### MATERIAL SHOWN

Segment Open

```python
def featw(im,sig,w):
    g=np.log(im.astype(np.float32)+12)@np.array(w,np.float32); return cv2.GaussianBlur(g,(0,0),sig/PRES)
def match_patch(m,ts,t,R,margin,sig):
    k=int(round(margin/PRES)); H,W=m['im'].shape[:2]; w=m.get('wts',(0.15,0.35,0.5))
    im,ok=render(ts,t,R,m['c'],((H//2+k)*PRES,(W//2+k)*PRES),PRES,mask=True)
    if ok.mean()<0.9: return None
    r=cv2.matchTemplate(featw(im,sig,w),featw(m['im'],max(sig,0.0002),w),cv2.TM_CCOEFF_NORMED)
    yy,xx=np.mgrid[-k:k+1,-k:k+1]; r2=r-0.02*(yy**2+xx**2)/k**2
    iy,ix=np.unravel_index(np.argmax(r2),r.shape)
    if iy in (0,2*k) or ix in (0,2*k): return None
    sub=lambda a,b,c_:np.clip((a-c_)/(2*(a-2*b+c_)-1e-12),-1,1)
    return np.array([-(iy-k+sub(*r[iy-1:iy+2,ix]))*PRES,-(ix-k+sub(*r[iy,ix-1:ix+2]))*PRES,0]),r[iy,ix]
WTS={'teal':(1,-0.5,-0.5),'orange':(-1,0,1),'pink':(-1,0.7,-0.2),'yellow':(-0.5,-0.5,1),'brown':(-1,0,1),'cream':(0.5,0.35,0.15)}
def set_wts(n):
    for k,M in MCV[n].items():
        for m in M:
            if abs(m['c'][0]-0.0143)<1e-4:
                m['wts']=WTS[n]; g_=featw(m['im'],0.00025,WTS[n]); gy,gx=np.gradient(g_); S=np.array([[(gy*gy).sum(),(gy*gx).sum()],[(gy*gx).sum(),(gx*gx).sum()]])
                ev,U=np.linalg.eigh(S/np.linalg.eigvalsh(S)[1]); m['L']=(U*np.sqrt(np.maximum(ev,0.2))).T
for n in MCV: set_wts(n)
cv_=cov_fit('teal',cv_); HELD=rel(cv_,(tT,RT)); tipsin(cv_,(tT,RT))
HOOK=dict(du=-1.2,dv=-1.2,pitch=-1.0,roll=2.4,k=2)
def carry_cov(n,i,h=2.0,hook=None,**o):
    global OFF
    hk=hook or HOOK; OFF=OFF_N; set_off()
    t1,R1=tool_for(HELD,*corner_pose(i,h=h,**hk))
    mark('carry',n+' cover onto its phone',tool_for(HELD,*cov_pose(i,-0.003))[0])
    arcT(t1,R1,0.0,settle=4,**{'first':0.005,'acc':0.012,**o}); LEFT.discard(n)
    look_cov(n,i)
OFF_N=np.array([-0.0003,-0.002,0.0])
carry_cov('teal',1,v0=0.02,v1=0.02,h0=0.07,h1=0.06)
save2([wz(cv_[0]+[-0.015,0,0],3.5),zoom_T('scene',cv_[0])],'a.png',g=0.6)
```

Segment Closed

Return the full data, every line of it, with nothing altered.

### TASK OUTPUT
```python
def featw(im,sig,w):
    g=np.log(im.astype(np.float32)+12)@np.array(w,np.float32); return cv2.GaussianBlur(g,(0,0),sig/PRES)
def match_patch(m,ts,t,R,margin,sig):
    k=int(round(margin/PRES)); H,W=m['im'].shape[:2]; w=m.get('wts',(0.15,0.35,0.5))
    im,ok=render(ts,t,R,m['c'],((H//2+k)*PRES,(W//2+k)*PRES),PRES,mask=True)
    if ok.mean()<0.9: return None
    r=cv2.matchTemplate(featw(im,sig,w),featw(m['im'],max(sig,0.0002),w),cv2.TM_CCOEFF_NORMED)
    yy,xx=np.mgrid[-k:k+1,-k:k+1]; r2=r-0.02*(yy**2+xx**2)/k**2
    iy,ix=np.unravel_index(np.argmax(r2),r.shape)
    if iy in (0,2*k) or ix in (0,2*k): return None
    sub=lambda a,b,c_:np.clip((a-c_)/(2*(a-2*b+c_)-1e-12),-1,1)
    return np.array([-(iy-k+sub(*r[iy-1:iy+2,ix]))*PRES,-(ix-k+sub(*r[iy,ix-1:ix+2]))*PRES,0]),r[iy,ix]
WTS={'teal':(1,-0.5,-0.5),'orange':(-1,0,1),'pink':(-1,0.7,-0.2),'yellow':(-0.5,-0.5,1),'brown':(-1,0,1),'cream':(0.5,0.35,0.15)}
def set_wts(n):
    for k,M in MCV[n].items():
        for m in M:
            if abs(m['c'][0]-0.0143)<1e-4:
                m['wts']=WTS[n]; g_=featw(m['im'],0.00025,WTS[n]); gy,gx=np.gradient(g_); S=np.array([[(gy*gy).sum(),(gy*gx).sum()],[(gy*gx).sum(),(gx*gx).sum()]])
                ev,U=np.linalg.eigh(S/np.linalg.eigvalsh(S)[1]); m['L']=(U*np.sqrt(np.maximum(ev,0.2))).T
for n in MCV: set_wts(n)
cv_=cov_fit('teal',cv_); HELD=rel(cv_,(tT,RT)); tipsin(cv_,(tT,RT))
HOOK=dict(du=-1.2,dv=-1.2,pitch=-1.0,roll=2.4,k=2)
def carry_cov(n,i,h=2.0,hook=None,**o):
    global OFF
    hk=hook or HOOK; OFF=OFF_N; set_off()
    t1,R1=tool_for(HELD,*corner_pose(i,h=h,**hk))
    mark('carry',n+' cover onto its phone',tool_for(HELD,*cov_pose(i,-0.003))[0])
    arcT(t1,R1,0.0,settle=4,**{'first':0.005,'acc':0.012,**o}); LEFT.discard(n)
    look_cov(n,i)
OFF_N=np.array([-0.0003,-0.002,0.0])
carry_cov('teal',1,v0=0.02,v1=0.02,h0=0.07,h1=0.06)
save2([wz(cv_[0]+[-0.015,0,0],3.5),zoom_T('scene',cv_[0])],'a.png',g=0.6)
```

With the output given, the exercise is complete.